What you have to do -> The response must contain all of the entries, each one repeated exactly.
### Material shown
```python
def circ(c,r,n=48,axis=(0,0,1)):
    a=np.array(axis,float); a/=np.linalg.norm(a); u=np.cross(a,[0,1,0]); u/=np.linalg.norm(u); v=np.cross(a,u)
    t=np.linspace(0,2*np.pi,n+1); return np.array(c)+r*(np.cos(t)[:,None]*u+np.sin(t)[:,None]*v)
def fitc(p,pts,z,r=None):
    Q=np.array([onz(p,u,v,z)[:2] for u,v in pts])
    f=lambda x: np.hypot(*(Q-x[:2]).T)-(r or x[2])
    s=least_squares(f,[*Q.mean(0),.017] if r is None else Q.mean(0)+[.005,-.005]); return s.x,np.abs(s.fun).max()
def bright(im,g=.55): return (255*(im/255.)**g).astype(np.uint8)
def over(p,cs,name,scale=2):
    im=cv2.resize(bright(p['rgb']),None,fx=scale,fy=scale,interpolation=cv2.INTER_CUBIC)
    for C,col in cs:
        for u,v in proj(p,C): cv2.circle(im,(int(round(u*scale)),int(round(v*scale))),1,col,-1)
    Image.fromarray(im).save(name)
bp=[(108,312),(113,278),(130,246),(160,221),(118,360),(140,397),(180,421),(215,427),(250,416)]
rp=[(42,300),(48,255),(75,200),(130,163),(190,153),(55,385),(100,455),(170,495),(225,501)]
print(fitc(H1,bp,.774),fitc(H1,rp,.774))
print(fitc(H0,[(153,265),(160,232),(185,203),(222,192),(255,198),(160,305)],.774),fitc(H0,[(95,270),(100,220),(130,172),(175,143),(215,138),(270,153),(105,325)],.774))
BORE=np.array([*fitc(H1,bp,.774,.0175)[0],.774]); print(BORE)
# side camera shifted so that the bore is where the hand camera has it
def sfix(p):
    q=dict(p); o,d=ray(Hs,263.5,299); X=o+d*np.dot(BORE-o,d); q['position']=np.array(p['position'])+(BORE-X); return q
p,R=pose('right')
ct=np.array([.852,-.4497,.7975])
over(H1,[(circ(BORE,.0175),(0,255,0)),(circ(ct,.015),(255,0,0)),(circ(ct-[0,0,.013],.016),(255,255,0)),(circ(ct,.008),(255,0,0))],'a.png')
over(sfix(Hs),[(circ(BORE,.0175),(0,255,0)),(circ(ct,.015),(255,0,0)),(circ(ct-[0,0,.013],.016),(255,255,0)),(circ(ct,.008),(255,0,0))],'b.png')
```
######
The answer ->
```python
def circ(c,r,n=48,axis=(0,0,1)):
    a=np.array(axis,float); a/=np.linalg.norm(a); u=np.cross(a,[0,1,0]); u/=np.linalg.norm(u); v=np.cross(a,u)
    t=np.linspace(0,2*np.pi,n+1); return np.array(c)+r*(np.cos(t)[:,None]*u+np.sin(t)[:,None]*v)
def fitc(p,pts,z,r=None):
    Q=np.array([onz(p,u,v,z)[:2] for u,v in pts])
    f=lambda x: np.hypot(*(Q-x[:2]).T)-(r or x[2])
    s=least_squares(f,[*Q.mean(0),.017] if r is None else Q.mean(0)+[.005,-.005]); return s.x,np.abs(s.fun).max()
def bright(im,g=.55): return (255*(im/255.)**g).astype(np.uint8)
def over(p,cs,name,scale=2):
    im=cv2.resize(bright(p['rgb']),None,fx=scale,fy=scale,interpolation=cv2.INTER_CUBIC)
    for C,col in cs:
        for u,v in proj(p,C): cv2.circle(im,(int(round(u*scale)),int(round(v*scale))),1,col,-1)
    Image.fromarray(im).save(name)
bp=[(108,312),(113,278),(130,246),(160,221),(118,360),(140,397),(180,421),(215,427),(250,416)]
rp=[(42,300),(48,255),(75,200),(130,163),(190,153),(55,385),(100,455),(170,495),(225,501)]
print(fitc(H1,bp,.774),fitc(H1,rp,.774))
print(fitc(H0,[(153,265),(160,232),(185,203),(222,192),(255,198),(160,305)],.774),fitc(H0,[(95,270),(100,220),(130,172),(175,143),(215,138),(270,153),(105,325)],.774))
BORE=np.array([*fitc(H1,bp,.774,.0175)[0],.774]); print(BORE)
# side camera shifted so that the bore is where the hand camera has it
def sfix(p):
    q=dict(p); o,d=ray(Hs,263.5,299); X=o+d*np.dot(BORE-o,d); q['position']=np.array(p['position'])+(BORE-X); return q
p,R=pose('right')
ct=np.array([.852,-.4497,.7975])
over(H1,[(circ(BORE,.0175),(0,255,0)),(circ(ct,.015),(255,0,0)),(circ(ct-[0,0,.013],.016),(255,255,0)),(circ(ct,.008),(255,0,0))],'a.png')
over(sfix(Hs),[(circ(BORE,.0175),(0,255,0)),(circ(ct,.015),(255,0,0)),(circ(ct-[0,0,.013],.016),(255,255,0)),(circ(ct,.008),(255,0,0))],'b.png')
```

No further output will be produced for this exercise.